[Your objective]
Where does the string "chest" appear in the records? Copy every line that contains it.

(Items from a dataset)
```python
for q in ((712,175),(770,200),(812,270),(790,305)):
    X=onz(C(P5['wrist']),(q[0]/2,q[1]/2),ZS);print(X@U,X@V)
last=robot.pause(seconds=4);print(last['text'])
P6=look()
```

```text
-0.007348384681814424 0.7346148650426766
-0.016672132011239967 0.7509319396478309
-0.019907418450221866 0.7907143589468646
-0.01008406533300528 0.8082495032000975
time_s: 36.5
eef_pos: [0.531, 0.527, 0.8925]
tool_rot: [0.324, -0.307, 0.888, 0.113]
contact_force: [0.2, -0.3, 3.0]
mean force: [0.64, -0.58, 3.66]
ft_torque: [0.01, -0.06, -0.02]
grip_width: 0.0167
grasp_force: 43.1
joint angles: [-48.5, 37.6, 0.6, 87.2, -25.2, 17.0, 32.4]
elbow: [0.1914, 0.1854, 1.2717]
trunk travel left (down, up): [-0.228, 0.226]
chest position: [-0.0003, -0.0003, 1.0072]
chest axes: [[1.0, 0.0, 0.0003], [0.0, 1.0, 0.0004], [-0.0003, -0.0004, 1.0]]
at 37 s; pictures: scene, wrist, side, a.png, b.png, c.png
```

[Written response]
chest position: [-0.0003, -0.0003, 1.0072]
chest axes: [[1.0, 0.0, 0.0003], [0.0, 1.0, 0.0004], [-0.0003, -0.0004, 1.0]]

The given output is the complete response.